Fascismo enmascarado
Mauricio Ortín
El éxito y la versatilidad con que el fascismo se las arregla
para permanecer vigente induce a considerarlo como un fenómeno político
profundamente enraizado en la naturaleza humana. La historia política enseña
que lo habitual en el mundo es el autoritarismo del Estado y no, más bien, la
libertad de los individuos. El abuso del poder del Estado en beneficio de una
clase, sector social, ideología o dogma es algo que ni siquiera los políticos
ponen en discusión. Se justifica de suyo que la política consista,
esencialmente, en la coerción y la coacción estatal a los privados con el
objeto de imponerles los tributos para “beneficiar” a los que menos tienen.
Alimentar a ese ogro insaciable y supuestamente filantrópico que es el Estado
constituye el principal objetivo del sistema fascista. Para este propósito se
patrocina e instituye, a través de la propaganda oficial, el culto de adoración
al Estado y a su “héroe” conductor. Si bien, en dichas circunstancias, la oposición
política suele reaccionar resistiéndose al “héroe”, por lo general, no objeta
la divinización del Estado. Es que ellos son, también, el Estado y, aunque en
migajas, no renuncian así nomás al privilegio de sentirse venerados. Sin
embargo, el ejercicio de un cargo político no hace mejores a las personas ni,
mucho menos, los hace dioses. Por lo contrario y como con gran puntería
sostiene lord Acton: “El poder tiende a corromper y el poder absoluto corrompe
absolutamente”. Los testimonios registrados en este sentido, desde Tutankamón
hasta Hugo Chávez ,
confirman el aserto. De allí que el contro y la renovación periódica de los políticos sea una condición
indispensable para resguardarse de los fascistas. Ardua tarea, si la hay, dada
la extraordinaria capacidad evidenciada por el fascismo para reinventarse.

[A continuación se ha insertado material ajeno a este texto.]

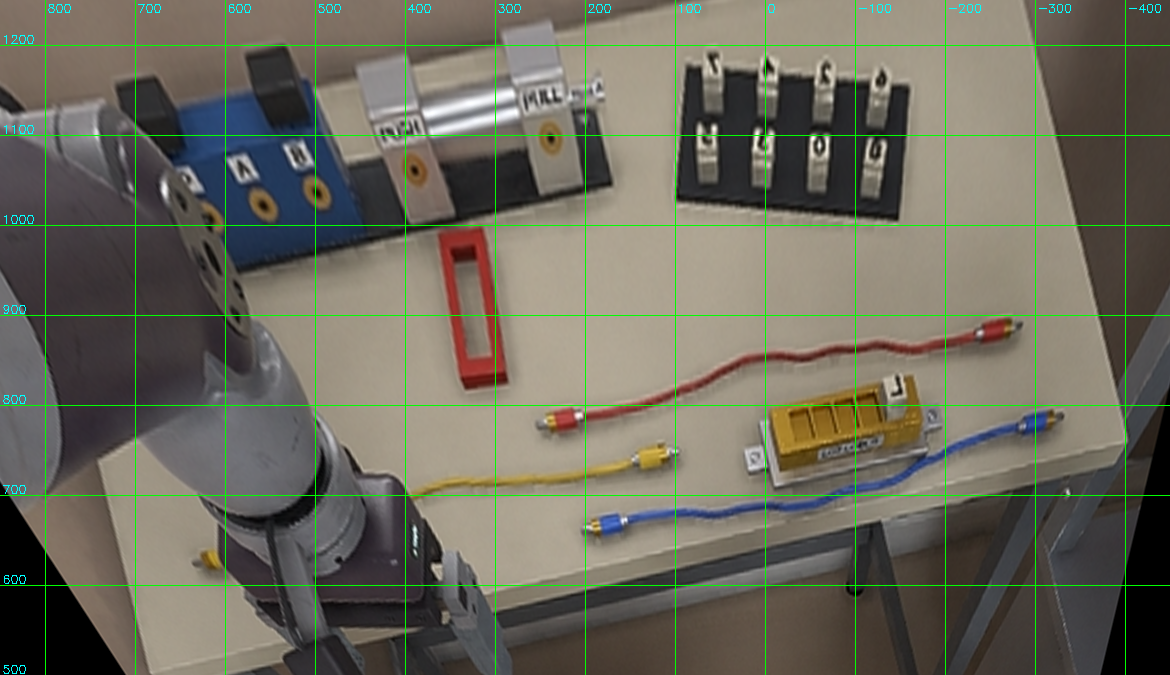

Prueba de ello, y con diversos grados de avance, es el exitoso experimento
llevado adelante por el fascismo latinoamericano en la Argentina de los
Kirchner, el Ecuador de Rafael Correa, la Bolivia de Evo Morales, la Nicaragua
de Daniel Ortega
y, fundamentalmente, la Venezuela del fallecido Chávez. Este último fue (y
sigue siendo) el principal actor de la reinvención del fascismo mundial. Su
modelo “fascista-chavista” no se distingue los fascismos anteriores por la
demagogia clientelista, el culto al caudillo providencial, el ataque a la
prensa libre o el sometimiento de todo poder al suyo. De hecho, no existe en el
mundo actual un régimen más parecido al de Benito Mussolini que el que instauró
Hugo Chávez
y heredó Nicolás Maduro. Lo verdaderamente novedoso y diferente del chavismo
reside en el paradójico ardid que esgrime para justificarse y eternizarse en el
poder: “la lucha a muerte contra el fascismo”.

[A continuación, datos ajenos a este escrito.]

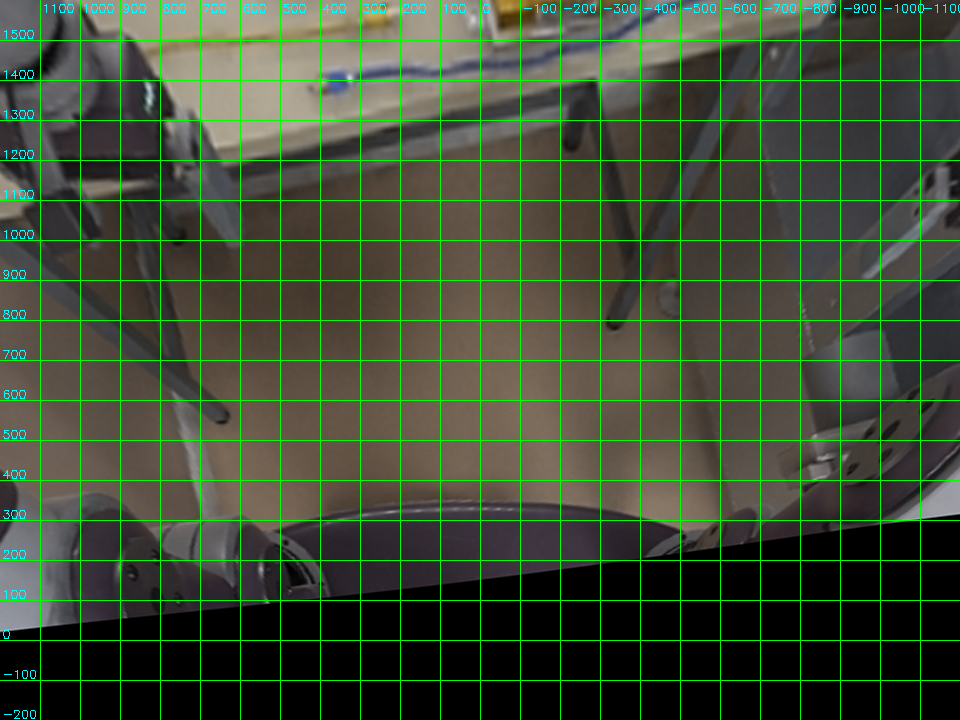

¡Un fascismo “antifascista”! será un absurdo, pero un absurdo que
funciona políticamente. Suena muy loco pero es así. Venezuela es el “Mundo del
revés” donde los antifascistas (fascistas) acusan de fascistas a los que
quieren restablecer el Estado de Derecho que claman por los derechos más
elementales. Así, Diosdado Cabello, actual presidente de la Asamblea Nacional,
en forma grosera y totalitaria, priva de la palabra arrebatándole los
micrófonos de las bancas a los diputados opositores. También, los ministros
hacen lo suyo. Por ejemplo, la fascista ministra de prisiones, Iris Varela;
quién comunicó al jefe de la oposición, Henrique Capriles, que está "preparando
una celda" para reeducarlo. “Vamos
a ver si ahí te quitamos ese pensamiento fascista y logramos rescatarte como
ser humano”. Este proceder “antifascista” del nuevo fascismo lleva como
distintivo la falsificación y tergiversación del significado de las palabras.
La confusión que genera el embrollo ocasionado en el lenguaje sumado al efecto
narcótico que produce, la diatriba contra los EEUU, la indigencia intelectual
del progresismo latinoamericano resulta más que suficiente para allanar el
camino al “héroe” fascista. La ley kirchnerista de “democratización de la
justicia” es, por lo expuesto, un acto de impecable pureza fascista.